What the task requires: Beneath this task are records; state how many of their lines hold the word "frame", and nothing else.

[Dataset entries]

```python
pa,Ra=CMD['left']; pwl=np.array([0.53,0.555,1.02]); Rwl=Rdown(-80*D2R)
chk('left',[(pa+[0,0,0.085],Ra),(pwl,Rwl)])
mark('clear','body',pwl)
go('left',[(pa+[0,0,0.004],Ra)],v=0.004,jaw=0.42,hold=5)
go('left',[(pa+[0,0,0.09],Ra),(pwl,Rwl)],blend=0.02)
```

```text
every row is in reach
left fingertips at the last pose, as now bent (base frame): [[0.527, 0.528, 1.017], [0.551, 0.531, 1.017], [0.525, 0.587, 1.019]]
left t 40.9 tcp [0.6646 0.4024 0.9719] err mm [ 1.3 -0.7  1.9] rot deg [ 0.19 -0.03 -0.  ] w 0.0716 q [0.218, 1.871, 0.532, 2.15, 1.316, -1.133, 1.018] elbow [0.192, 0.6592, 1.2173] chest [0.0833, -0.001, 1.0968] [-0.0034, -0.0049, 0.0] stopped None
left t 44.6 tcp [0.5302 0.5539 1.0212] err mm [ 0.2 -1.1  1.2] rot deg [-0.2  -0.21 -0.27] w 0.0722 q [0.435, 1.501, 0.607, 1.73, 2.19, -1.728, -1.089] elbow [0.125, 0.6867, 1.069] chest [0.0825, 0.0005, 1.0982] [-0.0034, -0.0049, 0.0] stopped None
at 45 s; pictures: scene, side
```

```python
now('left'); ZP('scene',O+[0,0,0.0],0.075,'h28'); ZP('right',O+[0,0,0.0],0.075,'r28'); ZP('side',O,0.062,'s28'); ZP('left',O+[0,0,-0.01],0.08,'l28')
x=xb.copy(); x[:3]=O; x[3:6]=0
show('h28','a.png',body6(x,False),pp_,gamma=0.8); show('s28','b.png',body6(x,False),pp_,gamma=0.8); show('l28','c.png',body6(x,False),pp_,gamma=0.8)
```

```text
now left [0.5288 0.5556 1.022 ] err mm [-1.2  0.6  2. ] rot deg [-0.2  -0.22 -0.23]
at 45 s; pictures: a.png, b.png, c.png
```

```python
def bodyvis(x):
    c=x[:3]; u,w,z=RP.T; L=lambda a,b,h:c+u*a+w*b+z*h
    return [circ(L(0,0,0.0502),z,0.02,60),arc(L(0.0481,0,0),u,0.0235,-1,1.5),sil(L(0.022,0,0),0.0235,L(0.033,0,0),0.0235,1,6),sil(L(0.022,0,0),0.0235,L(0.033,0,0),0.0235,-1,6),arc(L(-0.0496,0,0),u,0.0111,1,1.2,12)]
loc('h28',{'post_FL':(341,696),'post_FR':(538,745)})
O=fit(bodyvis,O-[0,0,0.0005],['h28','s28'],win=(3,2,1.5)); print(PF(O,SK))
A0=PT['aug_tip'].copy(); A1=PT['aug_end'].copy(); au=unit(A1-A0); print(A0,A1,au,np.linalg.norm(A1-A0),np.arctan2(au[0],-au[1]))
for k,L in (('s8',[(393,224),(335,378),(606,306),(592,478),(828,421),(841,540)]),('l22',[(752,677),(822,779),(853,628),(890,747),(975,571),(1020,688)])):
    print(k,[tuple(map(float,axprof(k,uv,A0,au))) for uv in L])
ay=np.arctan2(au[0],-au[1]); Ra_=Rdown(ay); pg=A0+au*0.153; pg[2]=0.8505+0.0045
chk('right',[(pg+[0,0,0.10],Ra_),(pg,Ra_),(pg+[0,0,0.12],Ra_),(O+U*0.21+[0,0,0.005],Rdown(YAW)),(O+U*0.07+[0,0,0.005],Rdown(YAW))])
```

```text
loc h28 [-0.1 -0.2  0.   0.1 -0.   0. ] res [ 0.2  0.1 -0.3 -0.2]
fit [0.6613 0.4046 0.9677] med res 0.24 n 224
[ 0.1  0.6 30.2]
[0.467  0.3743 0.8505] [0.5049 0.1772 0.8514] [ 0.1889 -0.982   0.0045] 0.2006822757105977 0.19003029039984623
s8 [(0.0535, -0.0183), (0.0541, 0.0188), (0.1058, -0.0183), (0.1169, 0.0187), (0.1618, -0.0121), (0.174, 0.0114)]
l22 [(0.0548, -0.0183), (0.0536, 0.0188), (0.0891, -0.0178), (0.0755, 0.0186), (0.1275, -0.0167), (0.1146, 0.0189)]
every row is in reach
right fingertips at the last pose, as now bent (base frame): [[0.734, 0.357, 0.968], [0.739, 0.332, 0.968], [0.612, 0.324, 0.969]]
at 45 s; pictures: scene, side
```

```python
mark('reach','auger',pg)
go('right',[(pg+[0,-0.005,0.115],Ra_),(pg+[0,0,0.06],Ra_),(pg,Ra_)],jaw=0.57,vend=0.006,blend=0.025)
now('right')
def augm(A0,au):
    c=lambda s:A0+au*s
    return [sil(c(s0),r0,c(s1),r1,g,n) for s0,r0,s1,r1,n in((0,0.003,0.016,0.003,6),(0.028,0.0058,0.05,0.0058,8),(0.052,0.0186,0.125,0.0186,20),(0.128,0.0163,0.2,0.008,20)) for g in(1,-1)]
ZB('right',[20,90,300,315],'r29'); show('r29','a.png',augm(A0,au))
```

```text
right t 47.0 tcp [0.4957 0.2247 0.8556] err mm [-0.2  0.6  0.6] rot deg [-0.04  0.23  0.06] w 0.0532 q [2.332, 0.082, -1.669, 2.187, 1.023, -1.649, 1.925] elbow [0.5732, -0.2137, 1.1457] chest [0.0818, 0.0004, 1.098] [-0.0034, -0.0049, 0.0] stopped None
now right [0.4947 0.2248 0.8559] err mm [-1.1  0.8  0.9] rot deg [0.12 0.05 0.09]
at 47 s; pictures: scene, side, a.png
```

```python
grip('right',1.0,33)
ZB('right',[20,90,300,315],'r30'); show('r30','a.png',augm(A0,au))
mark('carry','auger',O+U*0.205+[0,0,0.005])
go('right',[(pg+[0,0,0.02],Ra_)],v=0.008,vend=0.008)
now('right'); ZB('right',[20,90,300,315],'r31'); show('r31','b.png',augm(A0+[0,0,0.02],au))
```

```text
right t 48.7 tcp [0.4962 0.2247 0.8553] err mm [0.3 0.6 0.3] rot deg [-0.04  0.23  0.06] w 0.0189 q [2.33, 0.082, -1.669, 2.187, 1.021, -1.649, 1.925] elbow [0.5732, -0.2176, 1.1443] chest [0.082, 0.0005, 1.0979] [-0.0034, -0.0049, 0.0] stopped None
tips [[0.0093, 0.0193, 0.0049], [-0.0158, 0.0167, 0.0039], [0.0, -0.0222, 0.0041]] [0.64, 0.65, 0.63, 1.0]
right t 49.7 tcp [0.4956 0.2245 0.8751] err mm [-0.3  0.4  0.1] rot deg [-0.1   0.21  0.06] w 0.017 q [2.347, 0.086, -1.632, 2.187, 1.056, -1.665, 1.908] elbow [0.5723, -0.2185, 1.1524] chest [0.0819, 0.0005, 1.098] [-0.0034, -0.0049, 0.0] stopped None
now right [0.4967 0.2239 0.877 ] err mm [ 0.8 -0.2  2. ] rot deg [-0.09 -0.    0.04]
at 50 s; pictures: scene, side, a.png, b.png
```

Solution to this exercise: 2